Maximize Trapezoid Area with 3 Equal Sides | Leprofece Answer

[MarkFL]

Here is the question:

Between all the trapezoids that have three equal sides, to determine which has the maximum area.?

Answer: the regular semi-hexagon.

You must demonstrate or show it.

I have posted a link there to this topic so the OP can see my work.

 

[MarkFL]

Hello leprofece,

Let's first draw a diagram:

View attachment 1655

The area $A$ of the trapezoid is the area of the middle rectangle and the areas of the right triangles on either side:

\(\displaystyle A=hs+2\left(\frac{1}{2}hs\cos(\theta) \right)=hs\left(1+\cos(\theta) \right)\)

Now we have \(\displaystyle h=s\sin(\theta)\) hence:

\(\displaystyle A(\theta)=s^2\sin(\theta)\left(1+\cos(\theta) \right)\)

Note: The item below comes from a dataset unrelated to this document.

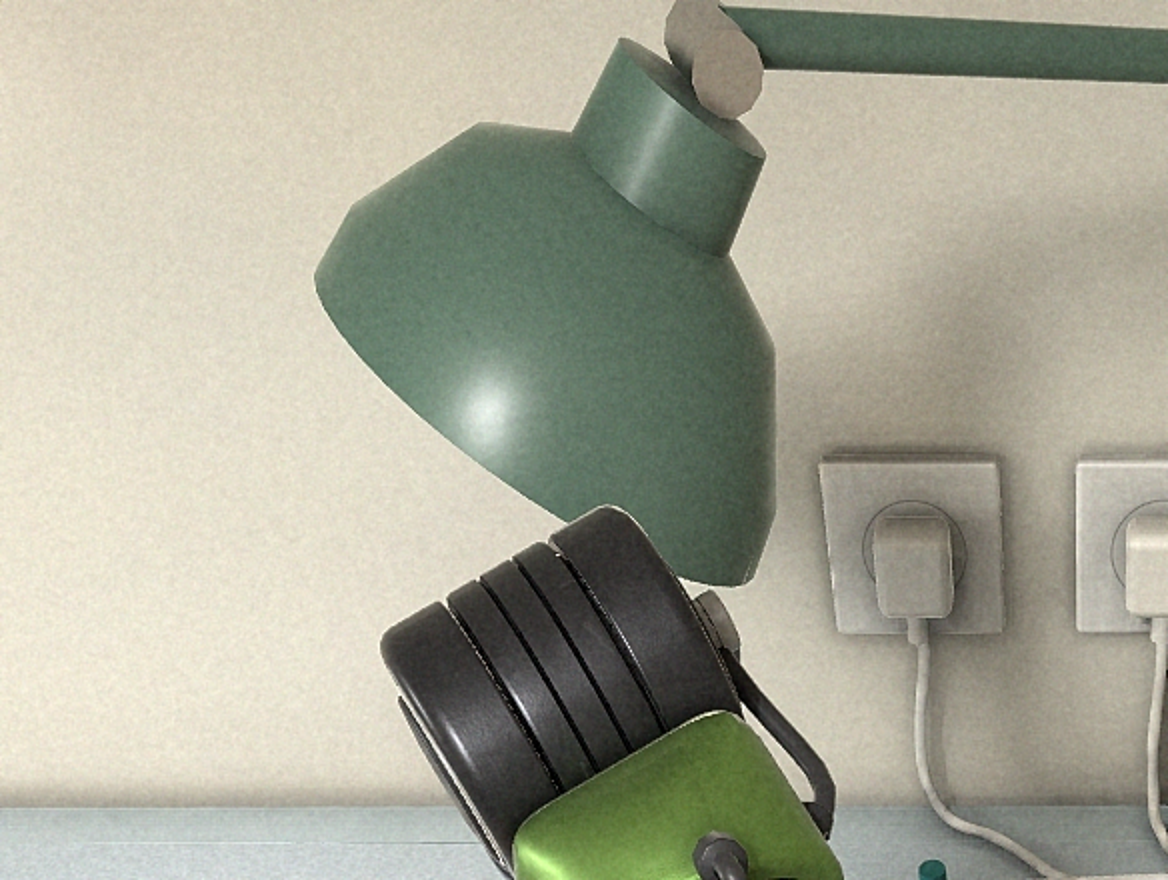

Differentiating with respect to $\theta$ and equating the result to zero, we find:

\(\displaystyle A'(\theta)=s^2\left(-\sin^2(\theta)+\cos(\theta)\left(1+\cos(\theta) \right) \right)=s^2\left(2\cos^2(\theta)+\cos(\theta)-1 \right)=s^2\left(2\cos(\theta)-1 \right)\left(\cos(\theta)+1 \right)=0\)

Since $0<s$, and $0\le\theta<\pi$ this implies:

\(\displaystyle \cos(\theta)=\frac{1}{2}\,\therefore\,\theta=\frac{\pi}{3}\)

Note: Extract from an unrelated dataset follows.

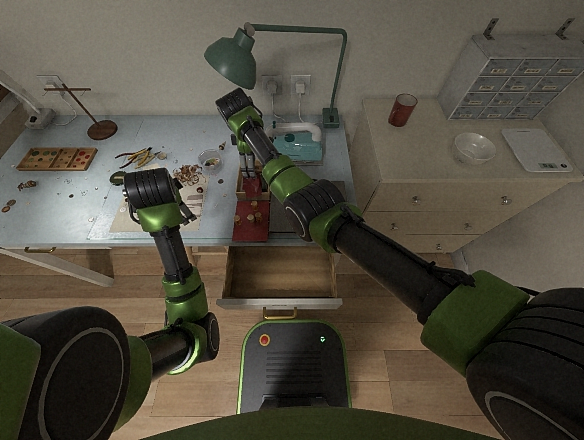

Using the first derivative test, we find:

\(\displaystyle A'(0)=2s^2>0\)

\(\displaystyle A'\left(\frac{\pi}{2} \right)=-s^2<0\)

Thus we conclude the critical value \(\displaystyle \theta=\frac{\pi}{3}\) is at a maximum for the area, and we can easily see this gives us a trapezoid that is a semi-hexagon.